The water I store for camp is not treated. I only treat it when I pour it into one of my drinking bottles or use it for cooking. If I’m going to drink it cold, I use my filter or chemical drops for treatment. If I’m going to boil water for cooking, I just boil the dirty water.
I always drink at least one liter of water as soon as I arrive in camp. After that, I watch my hydration and decide if I need more. Typically I will boil 700 ml for dinner. Half of that goes into my meal and the other half goes into tea or hot chocolate. All humans exhale 1/2 to 3/4 of moisture in their sleep. I am sure to replace this as soon as I wake up in the morning, before I do anything else. Again, I boil 700 ml for breakfast and put half of that into my food and the other half into coffee. Any water I have left is used to top-off my drinking bottles or douse the fire.
When I get Home
When I’m done my hike, I want to make sure I recover quickly so that I perform well at work and I’m ready for the next weekend. I will continue to drink water or seltzer on my way home and then continue my gallon-per-day policy the day after.

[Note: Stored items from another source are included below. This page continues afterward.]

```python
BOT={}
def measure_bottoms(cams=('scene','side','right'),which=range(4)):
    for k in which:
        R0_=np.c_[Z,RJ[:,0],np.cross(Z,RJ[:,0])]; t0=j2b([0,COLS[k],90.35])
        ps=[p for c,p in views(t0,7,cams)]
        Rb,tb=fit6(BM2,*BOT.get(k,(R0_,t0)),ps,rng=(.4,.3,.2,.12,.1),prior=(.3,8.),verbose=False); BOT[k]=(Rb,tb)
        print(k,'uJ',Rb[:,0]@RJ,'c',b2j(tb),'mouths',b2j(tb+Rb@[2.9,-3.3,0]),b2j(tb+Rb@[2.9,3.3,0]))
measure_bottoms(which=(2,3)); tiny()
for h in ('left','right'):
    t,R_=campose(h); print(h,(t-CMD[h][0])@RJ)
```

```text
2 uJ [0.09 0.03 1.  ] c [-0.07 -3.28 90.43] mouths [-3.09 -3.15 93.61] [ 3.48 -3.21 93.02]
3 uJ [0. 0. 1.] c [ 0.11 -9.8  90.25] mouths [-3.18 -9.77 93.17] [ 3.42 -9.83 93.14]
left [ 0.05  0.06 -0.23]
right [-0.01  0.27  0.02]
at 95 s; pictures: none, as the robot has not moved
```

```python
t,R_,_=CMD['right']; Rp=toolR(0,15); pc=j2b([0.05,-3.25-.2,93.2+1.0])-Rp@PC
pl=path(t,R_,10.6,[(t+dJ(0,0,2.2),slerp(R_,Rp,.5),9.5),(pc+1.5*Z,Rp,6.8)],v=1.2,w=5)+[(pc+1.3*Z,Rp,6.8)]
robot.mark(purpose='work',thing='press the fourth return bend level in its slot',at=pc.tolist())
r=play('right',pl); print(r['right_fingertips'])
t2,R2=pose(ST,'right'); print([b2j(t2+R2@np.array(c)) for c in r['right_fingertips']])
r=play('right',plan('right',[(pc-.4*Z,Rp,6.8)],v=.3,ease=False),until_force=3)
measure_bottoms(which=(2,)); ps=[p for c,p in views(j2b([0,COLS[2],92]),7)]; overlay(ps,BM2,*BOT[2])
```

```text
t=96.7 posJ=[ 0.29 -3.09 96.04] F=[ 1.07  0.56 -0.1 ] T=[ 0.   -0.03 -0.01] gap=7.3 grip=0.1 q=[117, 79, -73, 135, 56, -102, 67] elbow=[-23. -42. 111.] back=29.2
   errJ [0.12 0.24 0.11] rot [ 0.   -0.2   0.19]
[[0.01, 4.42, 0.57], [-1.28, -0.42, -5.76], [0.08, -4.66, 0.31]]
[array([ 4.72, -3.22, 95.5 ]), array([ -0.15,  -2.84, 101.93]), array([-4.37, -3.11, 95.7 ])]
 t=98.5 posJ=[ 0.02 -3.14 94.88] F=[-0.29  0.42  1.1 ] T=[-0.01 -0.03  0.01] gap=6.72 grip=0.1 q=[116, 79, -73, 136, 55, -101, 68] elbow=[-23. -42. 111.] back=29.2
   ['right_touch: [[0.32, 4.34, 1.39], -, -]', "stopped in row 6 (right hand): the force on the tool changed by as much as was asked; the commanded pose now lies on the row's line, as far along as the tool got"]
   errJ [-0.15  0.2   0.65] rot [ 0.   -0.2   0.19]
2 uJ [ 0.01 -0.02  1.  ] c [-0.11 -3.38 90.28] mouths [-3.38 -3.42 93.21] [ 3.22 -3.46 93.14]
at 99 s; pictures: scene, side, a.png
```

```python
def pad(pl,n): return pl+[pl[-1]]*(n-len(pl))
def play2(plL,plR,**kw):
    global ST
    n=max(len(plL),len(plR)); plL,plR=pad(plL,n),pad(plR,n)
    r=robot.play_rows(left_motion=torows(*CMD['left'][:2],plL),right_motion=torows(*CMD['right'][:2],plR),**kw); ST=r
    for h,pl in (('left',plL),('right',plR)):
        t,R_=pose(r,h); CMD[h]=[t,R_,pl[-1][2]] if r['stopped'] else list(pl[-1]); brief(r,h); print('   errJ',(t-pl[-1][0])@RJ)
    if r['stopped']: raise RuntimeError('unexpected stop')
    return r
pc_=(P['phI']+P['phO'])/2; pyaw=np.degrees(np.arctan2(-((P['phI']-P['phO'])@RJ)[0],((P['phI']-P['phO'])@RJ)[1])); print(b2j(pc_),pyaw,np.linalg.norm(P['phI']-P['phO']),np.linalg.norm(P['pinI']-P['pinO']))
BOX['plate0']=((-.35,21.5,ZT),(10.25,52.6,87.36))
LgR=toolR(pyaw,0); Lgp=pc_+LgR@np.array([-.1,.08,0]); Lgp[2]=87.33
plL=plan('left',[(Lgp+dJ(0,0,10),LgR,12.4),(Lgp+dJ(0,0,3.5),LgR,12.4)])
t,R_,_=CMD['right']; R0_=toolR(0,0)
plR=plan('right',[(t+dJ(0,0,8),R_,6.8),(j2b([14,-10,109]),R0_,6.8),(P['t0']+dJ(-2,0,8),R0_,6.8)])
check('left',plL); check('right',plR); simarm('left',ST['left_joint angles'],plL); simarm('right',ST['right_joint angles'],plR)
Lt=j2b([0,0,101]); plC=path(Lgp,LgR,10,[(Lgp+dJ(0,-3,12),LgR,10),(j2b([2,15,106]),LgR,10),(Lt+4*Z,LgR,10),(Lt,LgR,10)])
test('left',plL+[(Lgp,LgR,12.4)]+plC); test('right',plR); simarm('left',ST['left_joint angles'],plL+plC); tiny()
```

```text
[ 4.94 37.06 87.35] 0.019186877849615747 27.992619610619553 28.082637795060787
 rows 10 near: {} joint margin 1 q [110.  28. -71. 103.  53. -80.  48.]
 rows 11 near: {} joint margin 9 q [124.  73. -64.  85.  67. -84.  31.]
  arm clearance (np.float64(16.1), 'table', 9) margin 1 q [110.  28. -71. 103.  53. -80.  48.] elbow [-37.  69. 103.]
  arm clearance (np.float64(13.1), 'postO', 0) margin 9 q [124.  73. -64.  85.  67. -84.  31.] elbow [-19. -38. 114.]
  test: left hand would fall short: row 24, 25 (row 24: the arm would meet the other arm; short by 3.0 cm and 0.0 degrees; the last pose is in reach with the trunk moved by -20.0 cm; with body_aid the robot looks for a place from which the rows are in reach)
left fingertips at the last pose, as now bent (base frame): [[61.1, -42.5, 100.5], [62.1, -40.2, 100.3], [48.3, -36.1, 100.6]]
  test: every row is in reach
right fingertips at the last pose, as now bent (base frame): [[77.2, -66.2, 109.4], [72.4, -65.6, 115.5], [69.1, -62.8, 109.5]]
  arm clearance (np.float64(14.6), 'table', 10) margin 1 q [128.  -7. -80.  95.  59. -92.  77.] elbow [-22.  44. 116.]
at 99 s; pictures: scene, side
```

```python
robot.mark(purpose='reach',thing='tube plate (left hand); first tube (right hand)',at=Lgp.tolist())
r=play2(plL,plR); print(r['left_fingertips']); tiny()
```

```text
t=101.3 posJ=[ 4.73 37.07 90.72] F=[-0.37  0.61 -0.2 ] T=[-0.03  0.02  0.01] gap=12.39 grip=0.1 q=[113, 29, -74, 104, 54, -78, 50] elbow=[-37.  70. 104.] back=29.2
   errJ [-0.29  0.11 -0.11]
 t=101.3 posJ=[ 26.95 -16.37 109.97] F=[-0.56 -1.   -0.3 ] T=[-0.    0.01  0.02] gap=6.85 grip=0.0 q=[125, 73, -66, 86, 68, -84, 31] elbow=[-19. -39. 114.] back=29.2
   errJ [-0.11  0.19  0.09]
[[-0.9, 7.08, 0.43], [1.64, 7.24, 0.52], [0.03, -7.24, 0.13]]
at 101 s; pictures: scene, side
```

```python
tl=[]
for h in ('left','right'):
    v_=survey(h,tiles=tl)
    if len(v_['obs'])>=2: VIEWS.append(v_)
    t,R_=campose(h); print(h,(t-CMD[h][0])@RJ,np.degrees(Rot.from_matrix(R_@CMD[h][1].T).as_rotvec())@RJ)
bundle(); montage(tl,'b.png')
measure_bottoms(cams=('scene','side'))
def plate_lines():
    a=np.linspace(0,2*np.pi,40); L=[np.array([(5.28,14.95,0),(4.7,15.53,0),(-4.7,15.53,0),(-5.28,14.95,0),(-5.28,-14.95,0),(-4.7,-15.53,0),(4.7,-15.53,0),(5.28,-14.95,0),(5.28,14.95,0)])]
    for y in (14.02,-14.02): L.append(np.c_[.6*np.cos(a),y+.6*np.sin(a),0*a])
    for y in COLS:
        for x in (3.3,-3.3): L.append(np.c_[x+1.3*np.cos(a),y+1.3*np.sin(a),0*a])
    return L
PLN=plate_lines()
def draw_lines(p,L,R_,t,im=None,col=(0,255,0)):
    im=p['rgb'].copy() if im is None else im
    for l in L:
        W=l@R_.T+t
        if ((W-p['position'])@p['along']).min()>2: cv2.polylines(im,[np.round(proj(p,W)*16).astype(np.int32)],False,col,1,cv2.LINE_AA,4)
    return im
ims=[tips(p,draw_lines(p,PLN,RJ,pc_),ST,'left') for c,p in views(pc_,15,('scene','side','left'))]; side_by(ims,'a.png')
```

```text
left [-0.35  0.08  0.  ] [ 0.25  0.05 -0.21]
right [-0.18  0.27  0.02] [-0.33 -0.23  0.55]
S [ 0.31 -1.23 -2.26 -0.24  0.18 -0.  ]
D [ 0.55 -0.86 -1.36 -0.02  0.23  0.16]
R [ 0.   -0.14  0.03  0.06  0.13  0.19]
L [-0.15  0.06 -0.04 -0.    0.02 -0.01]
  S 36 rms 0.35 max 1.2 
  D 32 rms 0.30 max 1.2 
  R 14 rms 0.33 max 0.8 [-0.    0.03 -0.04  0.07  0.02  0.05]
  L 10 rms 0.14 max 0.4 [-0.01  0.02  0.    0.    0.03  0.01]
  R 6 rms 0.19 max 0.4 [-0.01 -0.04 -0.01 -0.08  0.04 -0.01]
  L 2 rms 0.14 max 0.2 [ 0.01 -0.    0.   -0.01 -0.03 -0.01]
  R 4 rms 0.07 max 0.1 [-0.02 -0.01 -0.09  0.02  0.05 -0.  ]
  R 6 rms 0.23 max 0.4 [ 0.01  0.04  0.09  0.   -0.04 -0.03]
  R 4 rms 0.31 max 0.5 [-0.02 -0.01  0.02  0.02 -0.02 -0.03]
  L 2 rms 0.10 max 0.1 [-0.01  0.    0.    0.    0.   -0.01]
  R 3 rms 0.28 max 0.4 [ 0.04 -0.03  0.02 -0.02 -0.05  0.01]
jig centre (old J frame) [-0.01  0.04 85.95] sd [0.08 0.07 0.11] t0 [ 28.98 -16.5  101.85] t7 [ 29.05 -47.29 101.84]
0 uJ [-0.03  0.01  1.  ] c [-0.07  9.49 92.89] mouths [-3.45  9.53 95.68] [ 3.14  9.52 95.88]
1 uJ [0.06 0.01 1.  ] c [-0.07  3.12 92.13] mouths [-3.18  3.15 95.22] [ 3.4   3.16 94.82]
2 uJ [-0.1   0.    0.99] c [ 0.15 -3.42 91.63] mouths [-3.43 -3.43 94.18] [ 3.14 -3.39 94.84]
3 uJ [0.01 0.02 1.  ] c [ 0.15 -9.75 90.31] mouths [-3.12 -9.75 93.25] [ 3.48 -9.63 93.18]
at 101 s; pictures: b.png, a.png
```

If we go out for drinks after the hike, I limit myself to only one alcoholic beverage which I have along with several waters or seltzer. This is important because it helps to rehydrate the body, as well as flush out any toxins, waste products, and dead cells which may have accumulated during the hike.
Signs of Dehydration
It is important to monitor your hydration level. One of your first signs of dehydration is dry-mouth. You should drink some water as soon as you feel this and not wait for other symptoms. In addition to dry mouth, you may experience fatigue, headaches, or dizziness. These symptoms show a more severe case of dehydration. If you feel any of these, you should immediately find a place to rest in the shade and slowly sip some water.
Another way to assess your hydration level is to see the color of your urine. the correct color for urine is pale-yellow. If your urine is completely clear, you may be drinking too much. Dark yellow or brown urine are signs of dehydration.
Other Considerations
They say that you can live for three days without water, but this assumes two things. 1) You’re mostly inactive. 2) You have adequate shelter. I want to focus on the importance of number 2. Maintaining a proper level of hydration is far easier when your skin is in-tact and you’re using shelter to keep cool. Light colored clothing, long sleeves, hats, sunglasses, sunscreen, and lip-balm all go a long way towards protecting your body and maintaining hydration. While it is important to receive some unshielded sun throughout the day, that amount should be limited to just a few minutes in the morning or late afternoon.